Во дворе Елка с радостью удовлетворила жирно написанное на моем лбу любопытство:
– Сейчас осмотр и исповедь, и после этого можно готовиться к свадьбе.
Все-таки служители культа. Все правильно, за порядок в государстве отвечает конязь, а кто-то должен приглядывать за порядком в головах.
Исповедь немного пугала, но Марианна, думаю, справится. Она уже поняла, что к чему, и что иногда молчать означает выжить.
– Как долго длится подготовка к свадьбе? – Я приготовился прикидывать, что и как можно успеть за дни, которые подарит традиция. Сколько их мне дадут?
– Пять. – Елка задумалась, поглядев на высоко висящее солнце. – Может, шесть часов.
Часов?! А ведь верно. Вчера кузнец объявил, что свадьбе быть сегодня. Значит, быть. Теперь точно быть, уже ни сбежать не получится, если чуда не случится, ни придумать что-то, что отменило бы церемонию. Сказаться больным? Не пройдет, надо было притворяться с утра. Признаться, что мы не брат с сестрой? Ага, добро пожаловать на проктологические процедуры методом Буратинова носа.
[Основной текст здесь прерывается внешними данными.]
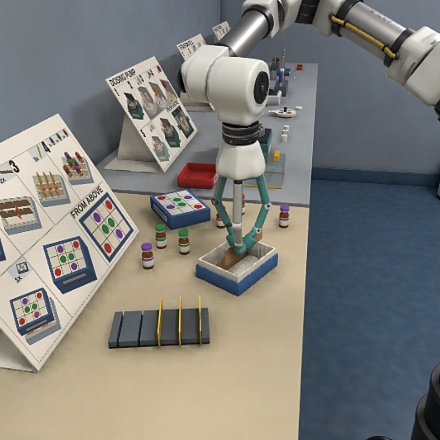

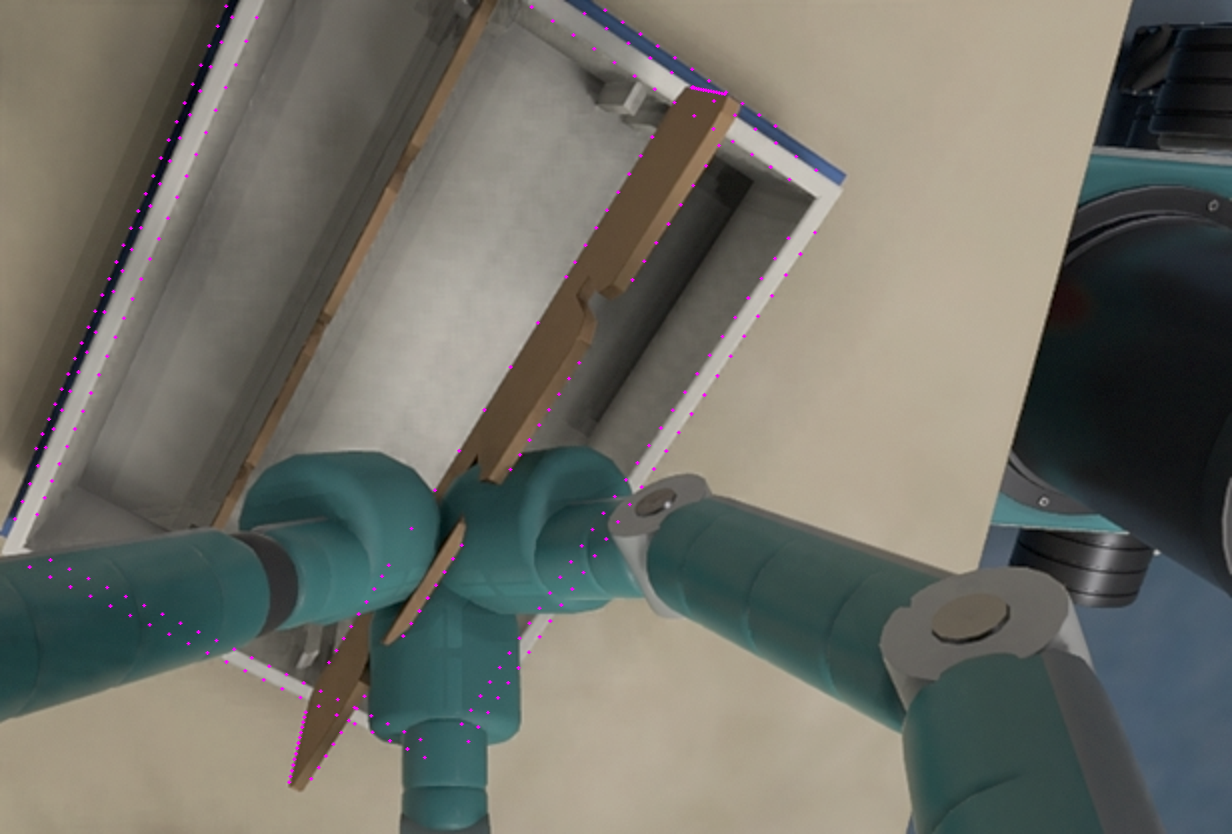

Нас позвали минут через десять. Красная, как осенний клен, Люба стояла посреди передней, а Марианну как раз выводили из женской половины дома, как я уже с полной уверенностью именовал заднюю комнату – место ночевки моей пышной невесты. Остап Бендер сбежал от мадам Грицацуевой наутро. Настолько хватит меня?
Гм. А если не сбегу?
– Мы проверили, устои не нарушены, кузнец и молодой человек проявили выдержку сами и в отношении избранниц тоже могут быть уверены – жены у них будут правильные, – объявил Аким. – Вечером будет свадьба.
– Будут свадьБЫ, – выделив окончание, поправил Немир.
Добродушие, слаще чем сгущенка, разлилось по лицу Акима:
– СвадьБА. Во время ежелунных жениться запрещено. Если не нарушишь устоев и правильно решишь нашу общую проблему, в скором времени возможна еще одна, а пока я все сказал. Не забывай, кузнец, за тобой приглядывают. Кстати. – Пухлые губы толстяка приблизились к уху Немира: – Спасизадка пусть живет, но, если что, про налоги не забывай.